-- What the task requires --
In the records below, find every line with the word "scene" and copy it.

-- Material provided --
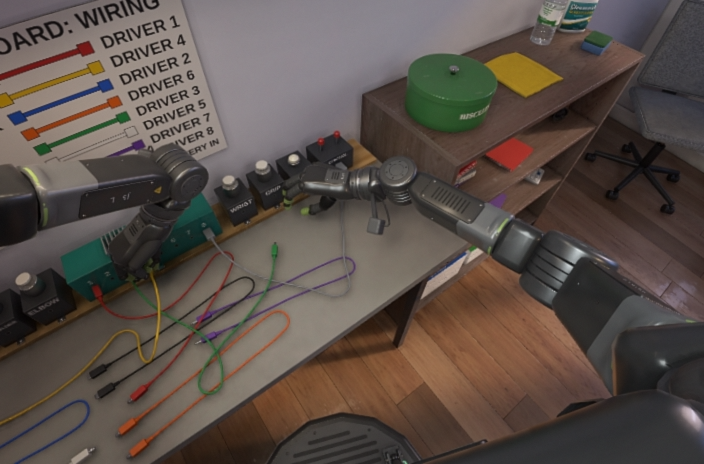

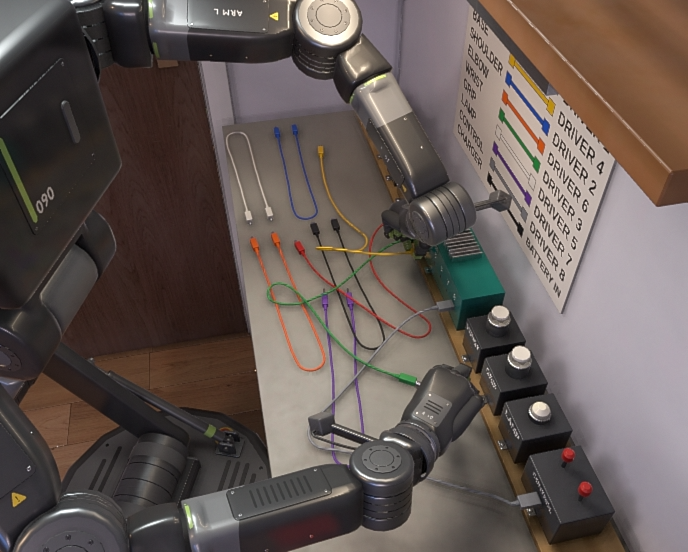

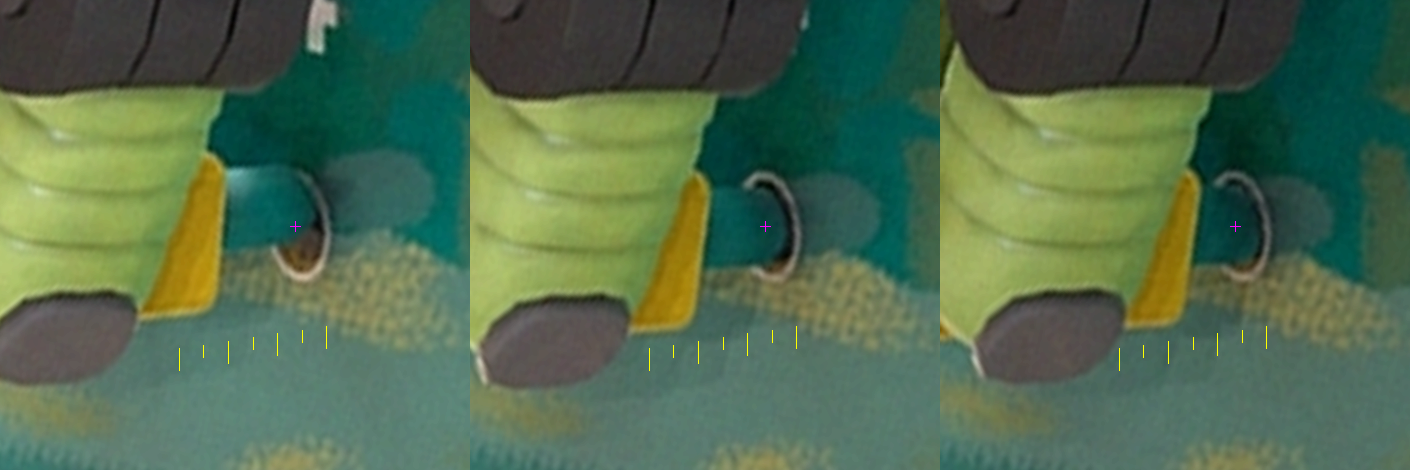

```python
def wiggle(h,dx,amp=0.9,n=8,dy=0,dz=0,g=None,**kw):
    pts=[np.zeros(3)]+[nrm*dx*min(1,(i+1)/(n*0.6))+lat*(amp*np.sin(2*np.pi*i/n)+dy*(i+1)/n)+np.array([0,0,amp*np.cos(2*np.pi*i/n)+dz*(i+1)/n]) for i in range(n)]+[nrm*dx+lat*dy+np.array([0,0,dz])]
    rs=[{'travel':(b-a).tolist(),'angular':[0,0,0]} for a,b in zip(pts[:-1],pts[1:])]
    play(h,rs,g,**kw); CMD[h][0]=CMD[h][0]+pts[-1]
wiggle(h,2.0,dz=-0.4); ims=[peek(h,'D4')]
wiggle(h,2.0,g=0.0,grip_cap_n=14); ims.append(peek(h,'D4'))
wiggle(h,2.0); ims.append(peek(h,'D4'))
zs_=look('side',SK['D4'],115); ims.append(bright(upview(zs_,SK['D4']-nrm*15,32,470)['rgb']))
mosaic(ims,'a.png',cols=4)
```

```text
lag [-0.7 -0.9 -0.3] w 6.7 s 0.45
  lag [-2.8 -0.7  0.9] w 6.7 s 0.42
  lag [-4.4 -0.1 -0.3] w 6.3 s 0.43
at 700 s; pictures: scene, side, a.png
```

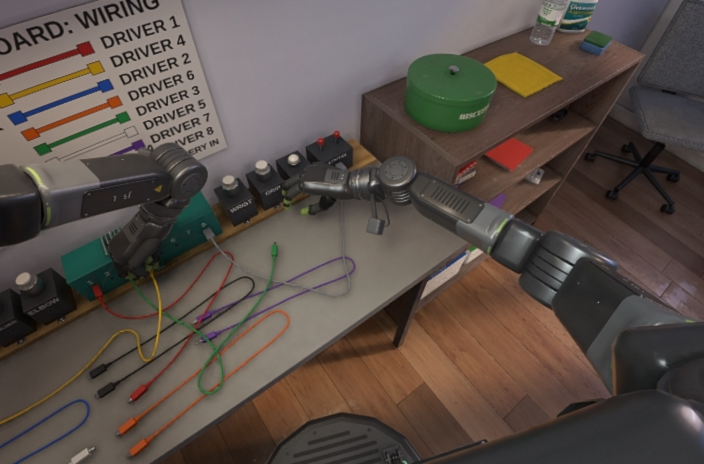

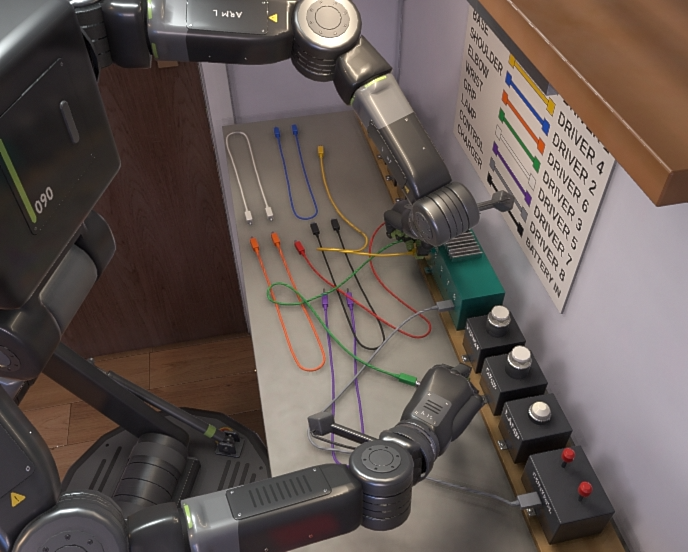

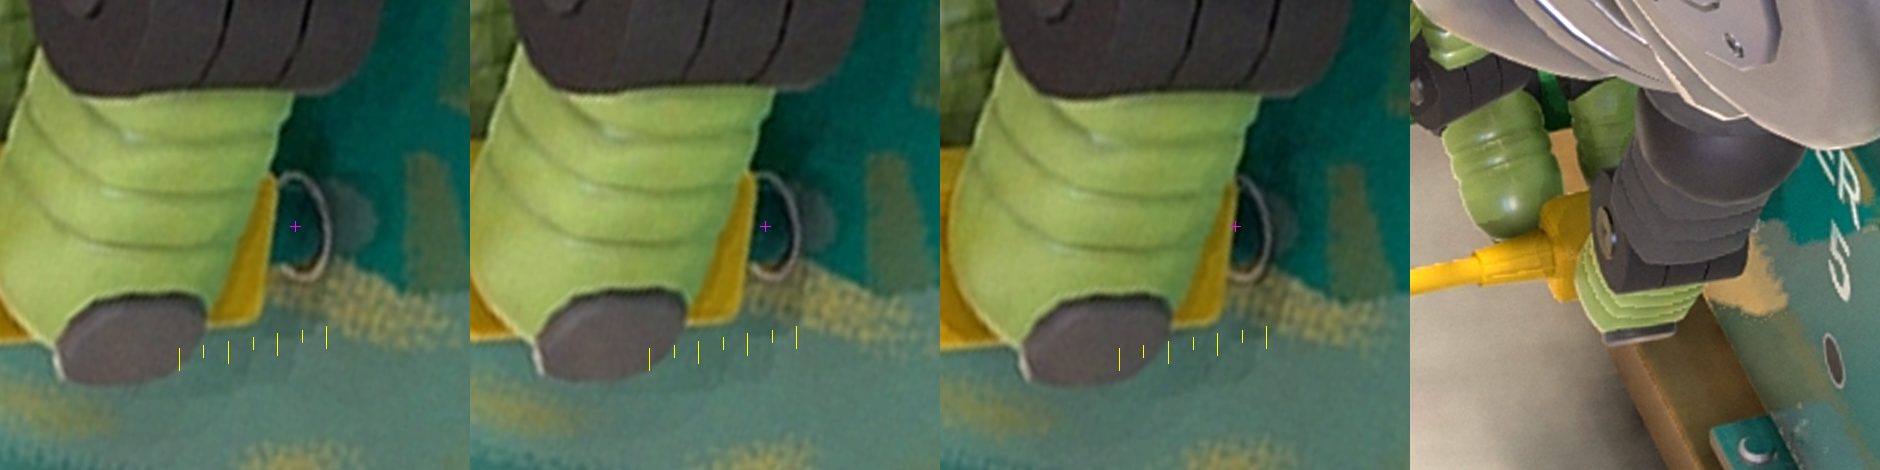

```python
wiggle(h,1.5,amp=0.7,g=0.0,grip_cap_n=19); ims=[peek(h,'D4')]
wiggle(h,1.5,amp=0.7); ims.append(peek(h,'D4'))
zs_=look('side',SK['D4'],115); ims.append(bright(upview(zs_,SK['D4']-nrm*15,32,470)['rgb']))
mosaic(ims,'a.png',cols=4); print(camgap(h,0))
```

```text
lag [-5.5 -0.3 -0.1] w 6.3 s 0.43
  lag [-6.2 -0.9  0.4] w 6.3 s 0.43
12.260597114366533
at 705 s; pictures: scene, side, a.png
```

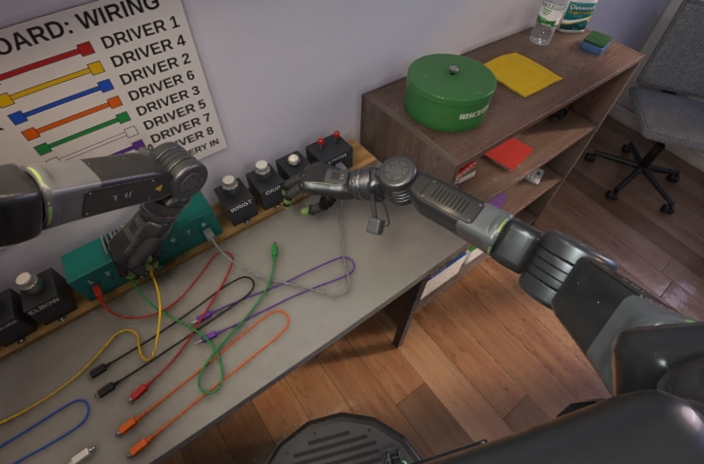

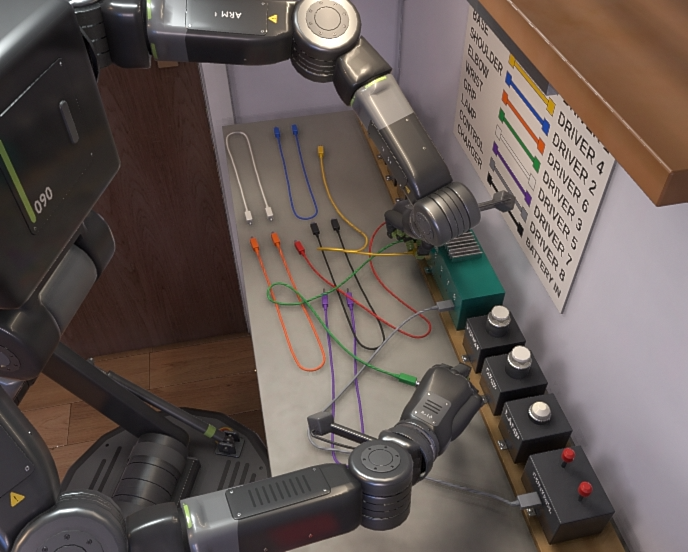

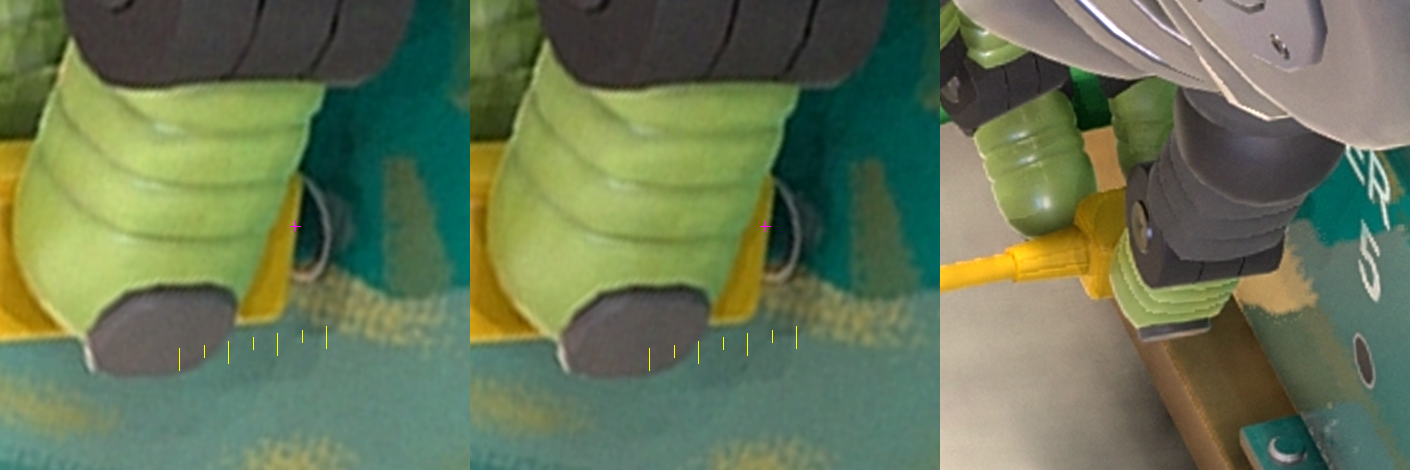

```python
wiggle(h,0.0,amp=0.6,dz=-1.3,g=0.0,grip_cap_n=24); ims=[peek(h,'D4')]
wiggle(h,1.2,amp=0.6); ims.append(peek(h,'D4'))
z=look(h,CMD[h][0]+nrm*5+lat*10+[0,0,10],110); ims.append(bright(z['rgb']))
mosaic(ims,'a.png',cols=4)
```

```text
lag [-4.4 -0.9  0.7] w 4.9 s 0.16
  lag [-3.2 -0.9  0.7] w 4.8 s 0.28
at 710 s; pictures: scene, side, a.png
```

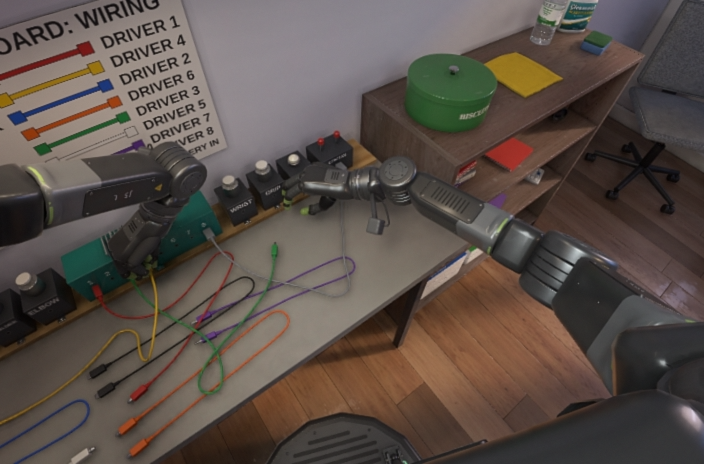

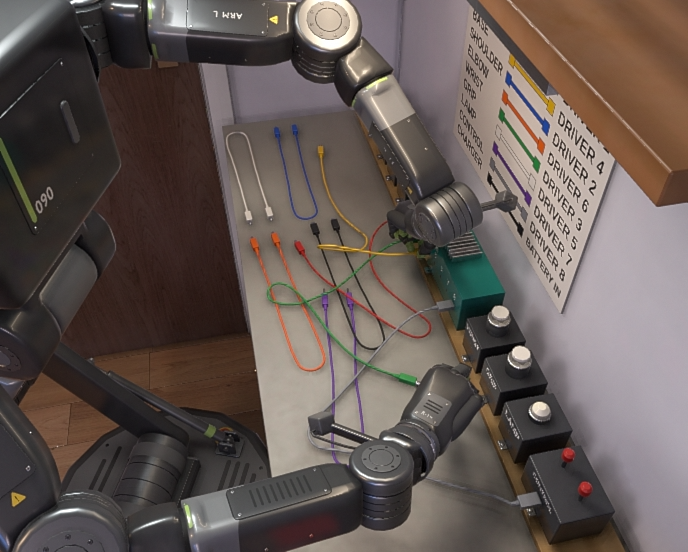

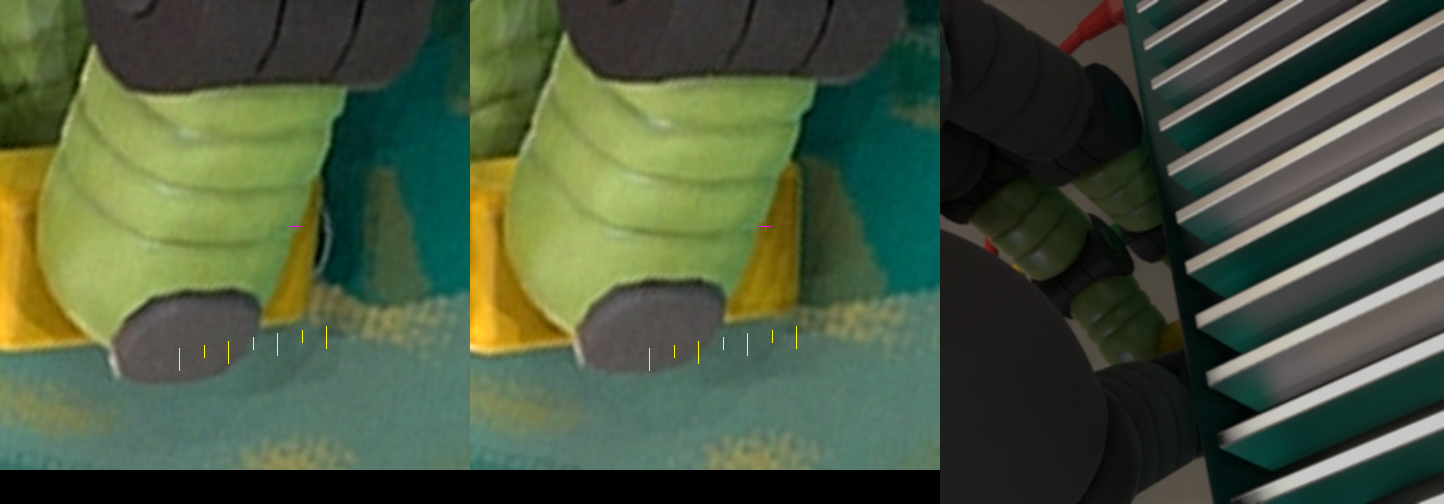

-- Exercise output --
at 700 s; pictures: scene, side, a.png
at 705 s; pictures: scene, side, a.png
at 710 s; pictures: scene, side, a.png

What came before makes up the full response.